Recorded against a backdrop of tragedy and disharmony, Bigelf's fourth album Into The Maelstrom was aided by a revamped line-up and help from old pal Mike Portnoy. In 2014 band leader Damon Fox told Prog he was, at last, cautiously optimistic about the band’s future. But Into The Maelstrom remains the last we’ve heard from them.


Damon Fox has always worn his influences on his velvet-jacketed sleeves. But Bigelf’s fourth album, Into The Maelstrom, is more than just the band’s usual mélange of pomp-prog and psychedelic power pop. Right from the opening track, The Incredible Time Machine, it’s apparent that the new trio line-up – plus guest drummer Mike Portnoy – have created a forward-looking record.
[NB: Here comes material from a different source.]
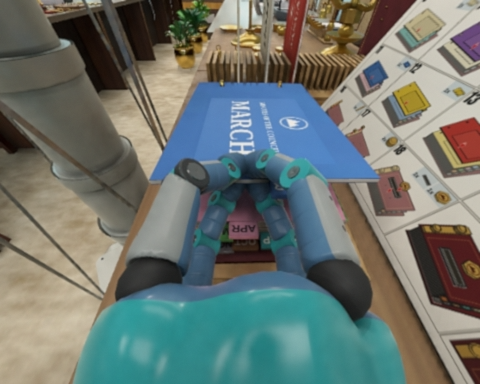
“We were listening to a lot of Rage Against The Machine, System Of A Down and more aggressive, non-retro rock music,” Fox says. “I wasn’t listening to stoner music. I wasn’t listening to Sabbath stuff. I wasn’t inhabiting the space of The Sword or Tame Impala. I’m trying to figure out a way for Bigelf to be the Radiohead of metal.”
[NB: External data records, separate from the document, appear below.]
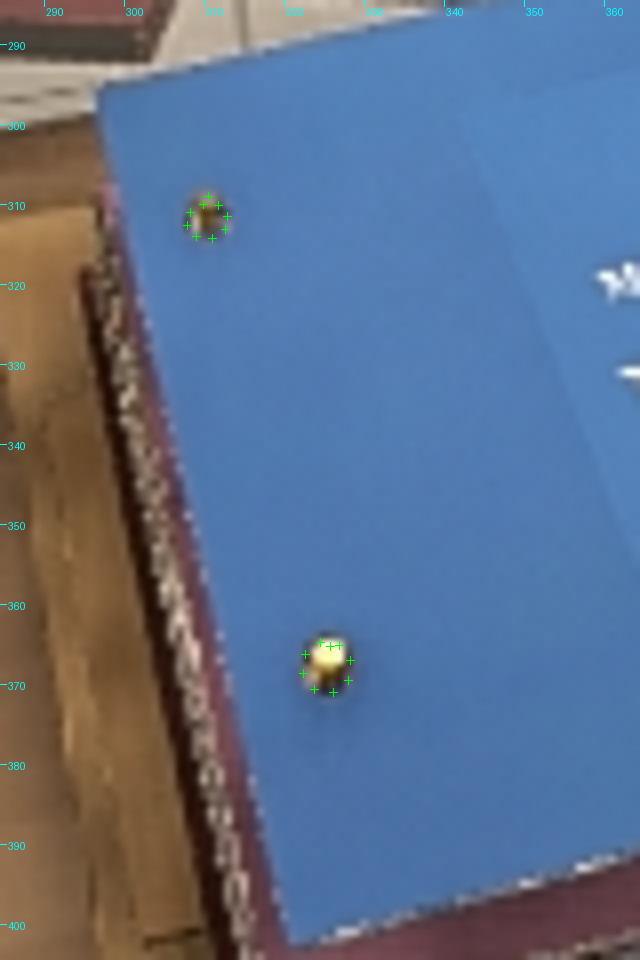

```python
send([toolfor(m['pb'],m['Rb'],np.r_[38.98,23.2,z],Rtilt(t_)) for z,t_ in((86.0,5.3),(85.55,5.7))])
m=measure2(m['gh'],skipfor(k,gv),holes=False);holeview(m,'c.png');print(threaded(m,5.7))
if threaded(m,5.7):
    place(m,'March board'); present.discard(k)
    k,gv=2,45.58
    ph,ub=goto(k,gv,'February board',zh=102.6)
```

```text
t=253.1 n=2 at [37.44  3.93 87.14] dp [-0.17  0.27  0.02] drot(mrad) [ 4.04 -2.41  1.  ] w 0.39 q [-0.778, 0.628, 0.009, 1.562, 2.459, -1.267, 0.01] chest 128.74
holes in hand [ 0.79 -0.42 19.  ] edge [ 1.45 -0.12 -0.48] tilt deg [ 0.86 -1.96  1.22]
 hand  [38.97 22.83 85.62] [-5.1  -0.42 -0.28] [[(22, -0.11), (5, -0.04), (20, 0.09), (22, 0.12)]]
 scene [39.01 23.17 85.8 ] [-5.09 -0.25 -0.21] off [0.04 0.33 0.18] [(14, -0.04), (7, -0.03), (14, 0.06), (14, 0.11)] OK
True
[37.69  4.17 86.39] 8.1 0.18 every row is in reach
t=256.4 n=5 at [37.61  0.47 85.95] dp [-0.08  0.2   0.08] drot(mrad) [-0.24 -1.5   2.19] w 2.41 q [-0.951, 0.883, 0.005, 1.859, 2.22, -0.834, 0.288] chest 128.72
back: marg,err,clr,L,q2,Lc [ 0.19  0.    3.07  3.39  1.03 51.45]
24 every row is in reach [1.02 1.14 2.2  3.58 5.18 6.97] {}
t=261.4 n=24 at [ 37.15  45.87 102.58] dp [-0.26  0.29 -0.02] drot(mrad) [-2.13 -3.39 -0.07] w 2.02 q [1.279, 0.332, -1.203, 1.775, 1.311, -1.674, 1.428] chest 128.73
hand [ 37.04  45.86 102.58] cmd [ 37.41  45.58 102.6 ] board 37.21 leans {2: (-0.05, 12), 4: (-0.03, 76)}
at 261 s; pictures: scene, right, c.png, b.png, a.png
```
Into The Maelstrom arrives at a time when psychedelic sounds are back in vogue; but Bigelf will have to work hard to re-establish themselves. It’s been almost six years since their last album, Cheat The Gallows. Its melodic singles, Superstar and Money, It’s Pure Evil, constituted a breakthrough, and Dream Theater and Porcupine Tree came calling with tour support slots. Festivals crowds were captivated by Fox at the helm of the stage, flanked by vintage Hammond organs and wearing his signature top hat.

But they failed to capitalise on the moment. Instead, internal conflict threatened to dissolve a band whose entire career has been characterised by setbacks. “We had a tragedy during our roller-coaster ride,” Fox says. “Our Behind The Music documentary would be pretty devastating.”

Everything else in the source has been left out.